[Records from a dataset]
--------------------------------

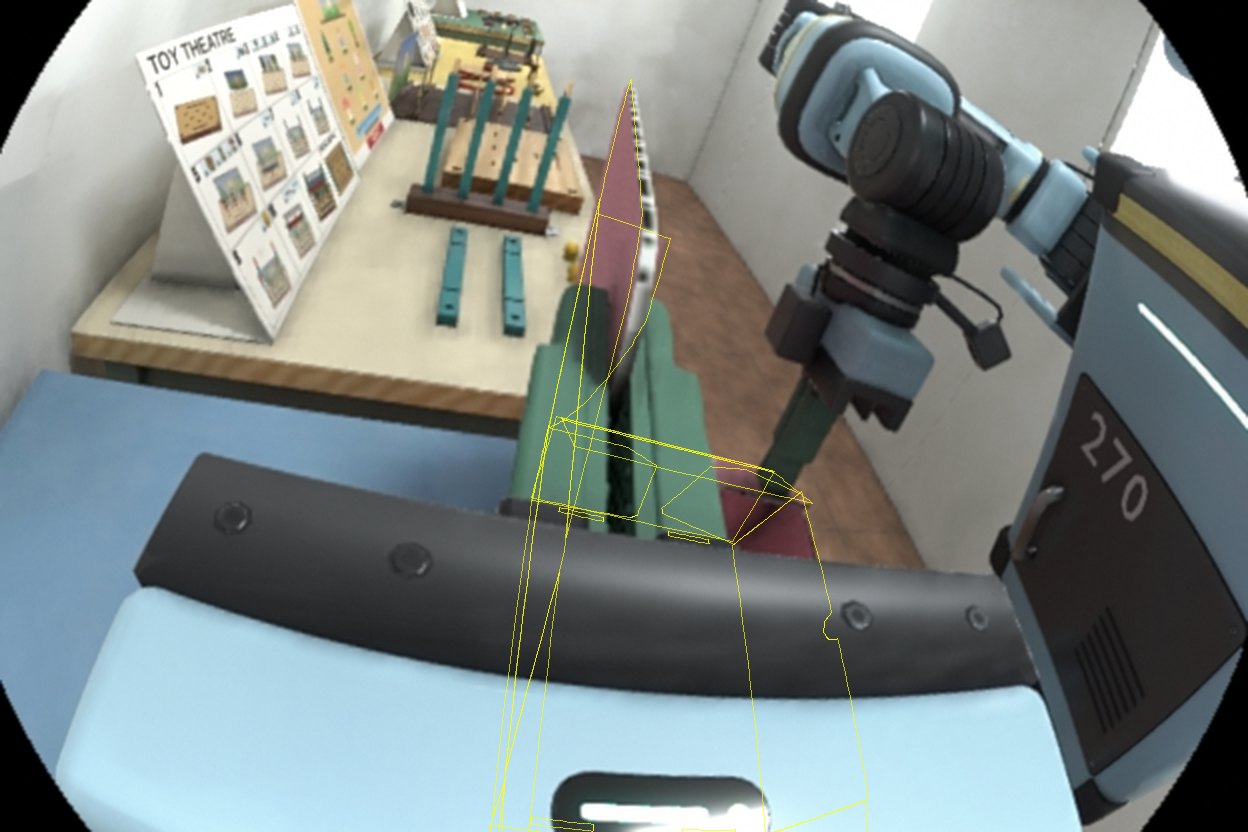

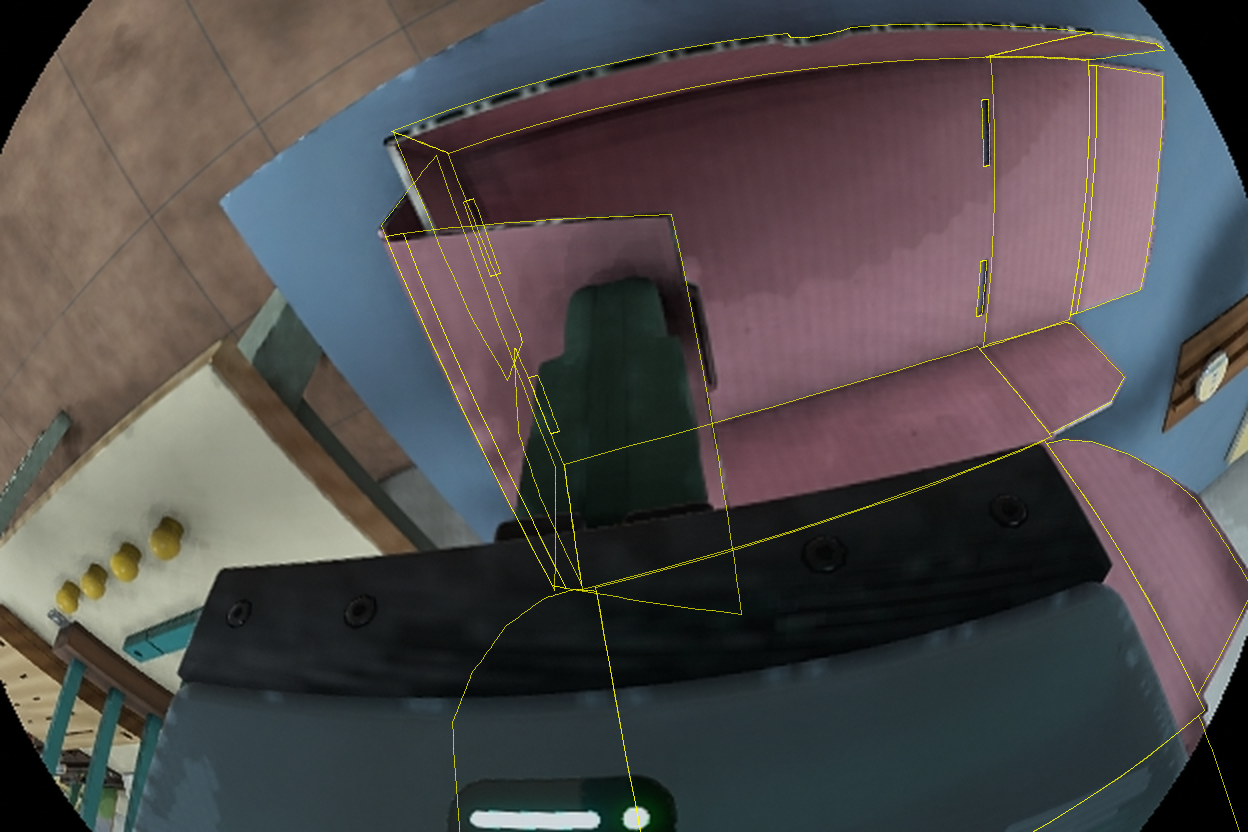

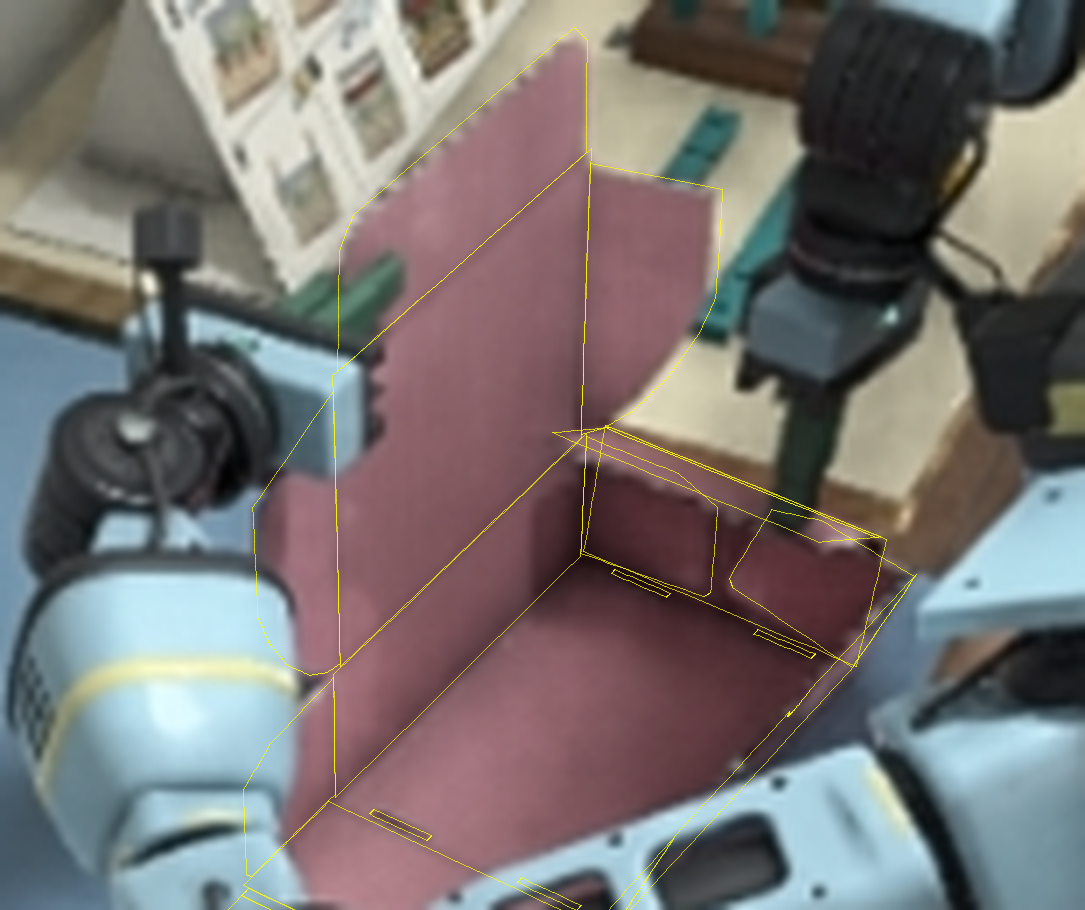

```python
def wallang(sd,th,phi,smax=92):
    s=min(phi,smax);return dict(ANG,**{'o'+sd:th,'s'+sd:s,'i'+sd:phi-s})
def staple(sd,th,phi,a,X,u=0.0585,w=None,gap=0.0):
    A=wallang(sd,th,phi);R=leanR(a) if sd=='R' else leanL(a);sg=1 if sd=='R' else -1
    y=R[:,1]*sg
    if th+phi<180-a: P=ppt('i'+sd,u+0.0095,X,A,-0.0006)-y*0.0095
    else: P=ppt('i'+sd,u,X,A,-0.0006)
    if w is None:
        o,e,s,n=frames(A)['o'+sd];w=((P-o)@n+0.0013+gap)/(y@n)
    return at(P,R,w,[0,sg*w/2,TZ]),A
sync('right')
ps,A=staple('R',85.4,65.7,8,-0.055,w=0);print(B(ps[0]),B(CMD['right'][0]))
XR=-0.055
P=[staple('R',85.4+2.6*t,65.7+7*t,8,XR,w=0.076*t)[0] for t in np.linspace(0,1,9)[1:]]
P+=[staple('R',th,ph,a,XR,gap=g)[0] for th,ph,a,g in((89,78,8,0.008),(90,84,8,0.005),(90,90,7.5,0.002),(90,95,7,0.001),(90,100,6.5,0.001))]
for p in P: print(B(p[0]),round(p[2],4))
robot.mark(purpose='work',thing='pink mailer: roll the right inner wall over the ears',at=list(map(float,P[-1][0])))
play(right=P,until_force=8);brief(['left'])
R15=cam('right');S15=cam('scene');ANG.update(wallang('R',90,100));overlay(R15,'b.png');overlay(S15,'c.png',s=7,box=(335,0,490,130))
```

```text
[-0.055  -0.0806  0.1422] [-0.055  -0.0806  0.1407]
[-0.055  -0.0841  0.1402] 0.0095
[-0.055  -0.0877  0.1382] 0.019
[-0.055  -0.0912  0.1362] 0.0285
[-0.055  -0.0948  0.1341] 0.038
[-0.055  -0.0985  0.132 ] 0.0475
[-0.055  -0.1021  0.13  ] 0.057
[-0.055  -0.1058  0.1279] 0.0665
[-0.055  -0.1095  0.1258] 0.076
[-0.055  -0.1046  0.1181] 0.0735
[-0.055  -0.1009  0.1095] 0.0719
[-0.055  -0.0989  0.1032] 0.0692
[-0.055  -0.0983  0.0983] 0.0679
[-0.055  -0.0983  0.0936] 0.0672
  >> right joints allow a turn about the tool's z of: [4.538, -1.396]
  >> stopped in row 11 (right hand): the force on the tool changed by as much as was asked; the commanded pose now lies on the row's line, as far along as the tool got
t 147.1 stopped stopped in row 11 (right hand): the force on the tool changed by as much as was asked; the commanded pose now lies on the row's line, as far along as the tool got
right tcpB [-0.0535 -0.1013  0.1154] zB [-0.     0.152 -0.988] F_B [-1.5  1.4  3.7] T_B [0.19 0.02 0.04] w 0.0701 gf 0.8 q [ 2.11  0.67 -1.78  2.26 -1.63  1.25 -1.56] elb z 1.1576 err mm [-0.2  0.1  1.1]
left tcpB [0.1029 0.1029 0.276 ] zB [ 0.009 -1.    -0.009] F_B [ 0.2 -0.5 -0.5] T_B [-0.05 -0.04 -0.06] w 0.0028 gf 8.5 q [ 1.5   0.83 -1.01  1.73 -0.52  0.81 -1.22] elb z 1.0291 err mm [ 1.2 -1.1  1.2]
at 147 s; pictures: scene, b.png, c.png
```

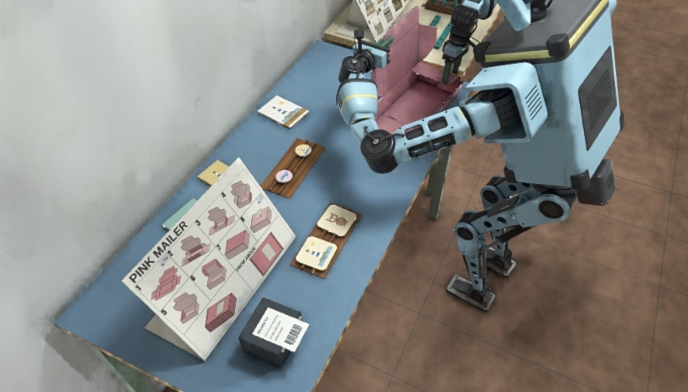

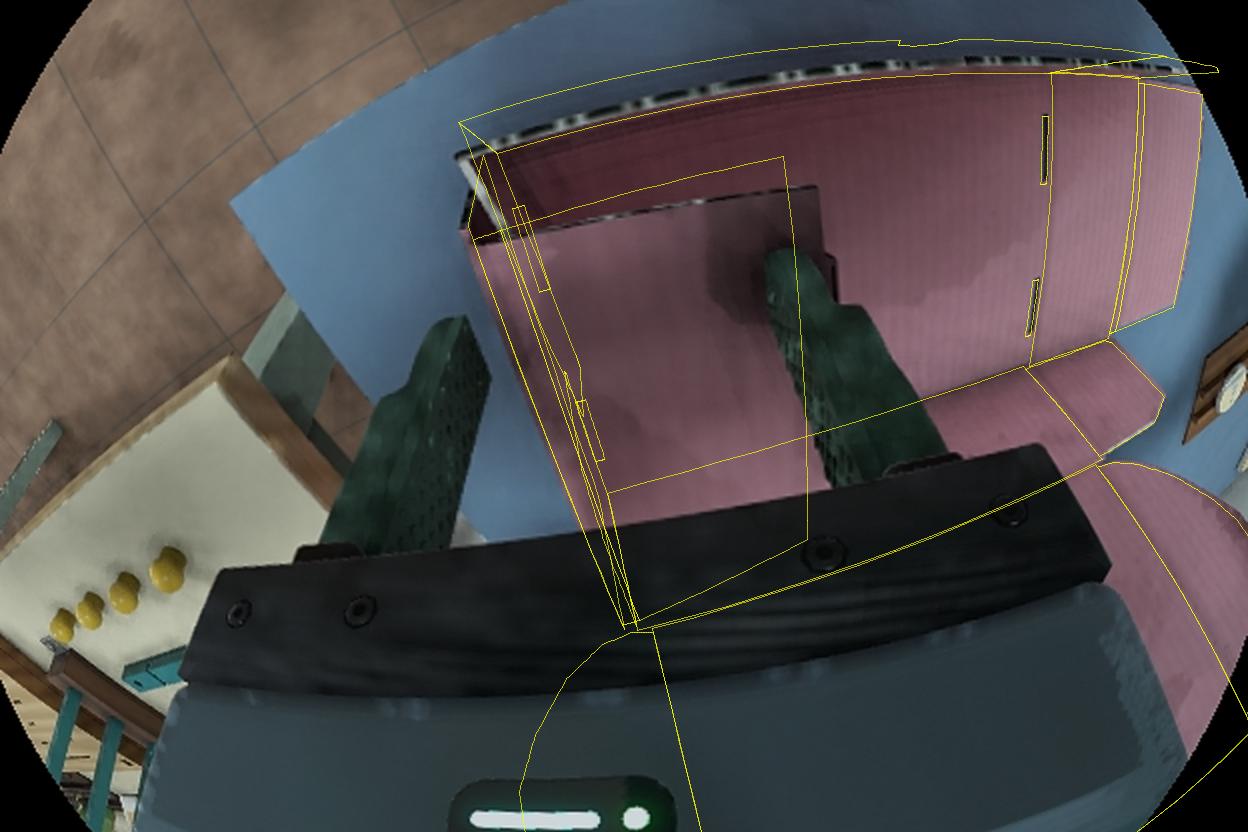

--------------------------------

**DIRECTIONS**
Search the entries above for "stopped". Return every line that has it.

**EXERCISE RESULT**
  >> stopped in row 11 (right hand): the force on the tool changed by as much as was asked; the commanded pose now lies on the row's line, as far along as the tool got
t 147.1 stopped stopped in row 11 (right hand): the force on the tool changed by as much as was asked; the commanded pose now lies on the row's line, as far along as the tool got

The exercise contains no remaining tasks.